One thing I think I've forgotten to note is that I also have to repair the rocker where it meets the wheel well.  This should be a simple patch job, as all I've got to do is box off the end and blend everything in properly.  I will likely get in there and do some rust treatment on the inside of the rocker while it's open.

So, it shouldn't be more than another week or two before I have this side back together.

OH, one more note, I think I will go ahead and replace the trunk drop while I'm at it.  Might as well.  The old one is usable, but it looks pretty bad, and my hammer/dolly work simply isn't up to it.

Thursday, May 10, 2012

More Quarter Panel Prep

I'm continuing with the preparation for the new left quarter panel.  I have most of the old metal removed, with the exception of a couple tough spots.  I have a couple of pictures.  First up, is near the roof, where I have the spot welds cut and sanded down smooth.

You can see where I've cut some of the roof out to make room to work.  The roof skin overlaps the quarter panels, so I have to have it out of the way right now.  Doesn't really matter, because the whole roof skin has to be replaced anyway.  As long as I don't disturb the structure of the unit-body, I'm OK.

Next up, I'll show you some problem areas.  The window frame is kind of a bitch.  I really don't want to screw it up, or the glass won't fit back into the hole!  You can see where there's a stubborn piece still hanging on.  I will likely remove that carefully using a roloc sanding disk and die grinder.

You can also see some bending and warping of that lip.  I'll fix that with some hammer and dolly action.  Shouldn't be a big deal.

Now, the other problem area is a real tight spot on the rear panel.  I'm not 100% sure how I'll handle this, but it will probably take a small grinding stone in a rotary tool to get in there without dicking up the good panels.  Tricky, but do-able.

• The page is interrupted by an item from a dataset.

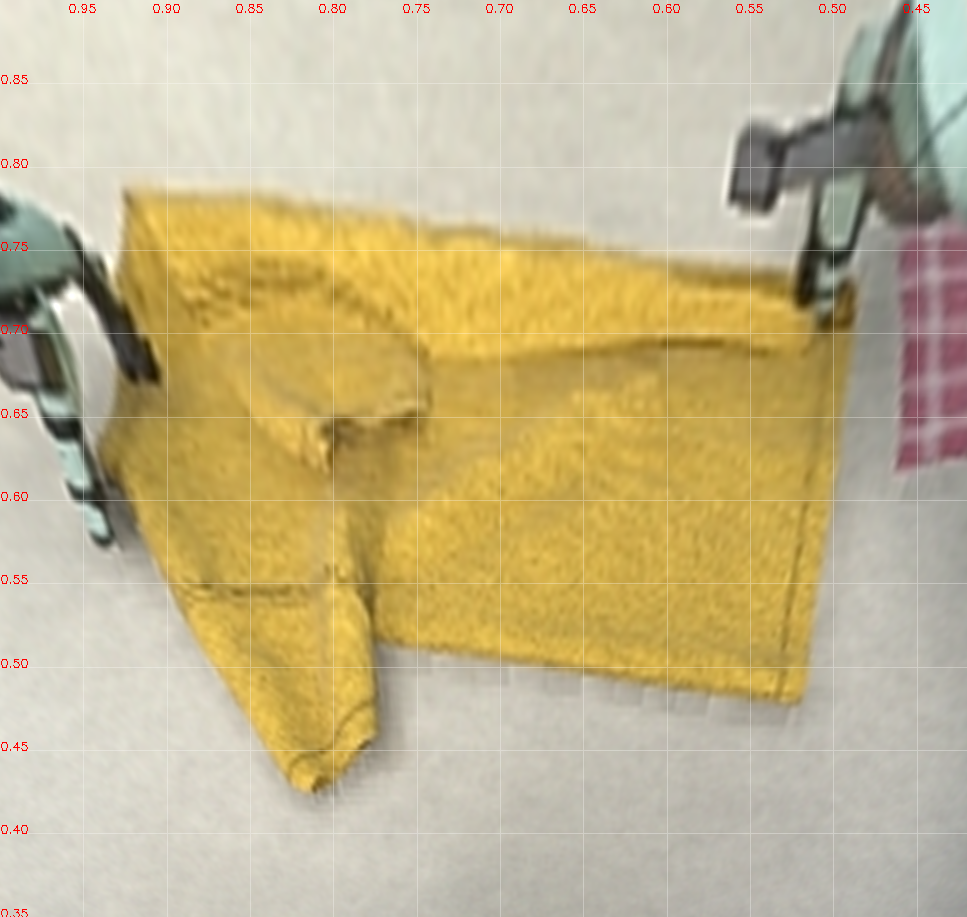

I wanted to share pictures of the tools I've been using to cut the spot welds.  For most of the work I've done so far, I've been using this Harbor Freight spot weld cutter.  It actually works pretty well.  However, it doesn't take long for that center pin to start to wobble, which makes cutting a certifiable bitch.  On the plus side, when you wear one set of teeth out, you can reverse the cutter and keep on going.

I got tired of the wobbling, which was getting to the point that I would've been better off with a grinding wheel.  So, I asked the body supply place down the street if they had any good tools.  They did.  I decided to try this little beauty:

This is a sort of stubby 8mm brad-point bit.  Why metric?  I have no friggin' idea.  But it's easier to steer, cuts a hair faster and doesn't wobble a bit.  The bit is also 2-sided, so you can flip it once one side is dulled.

Bad part?  The new bit is $22.  The Harbor Freight cutter is $5.  But if it makes my job easier, then it's worth it.  I'm finding that some cheaper "short cuts" just aren't worth the headache.

So, I probably have another weekend's worth of work before I can start fitting that quarter panel and wheel house.  But I'm pretty happy with how this is moving along.

I will be picking up a pneumatic punch/flange tool as soon as I have this prep work done.  That's going to pay for itself on these quarter panels and wheel houses.

One other quick note:  I have started looking into those Lord body adhesives.  I keep hearing really good things about them, and I may try to incorporate them on some of the more difficult sections of the quarters.  I need to do some more reading and shopping around, but it sounds like the new stuff is as strong or stronger than welding.  Sounds silly, but there's some good evidence out there.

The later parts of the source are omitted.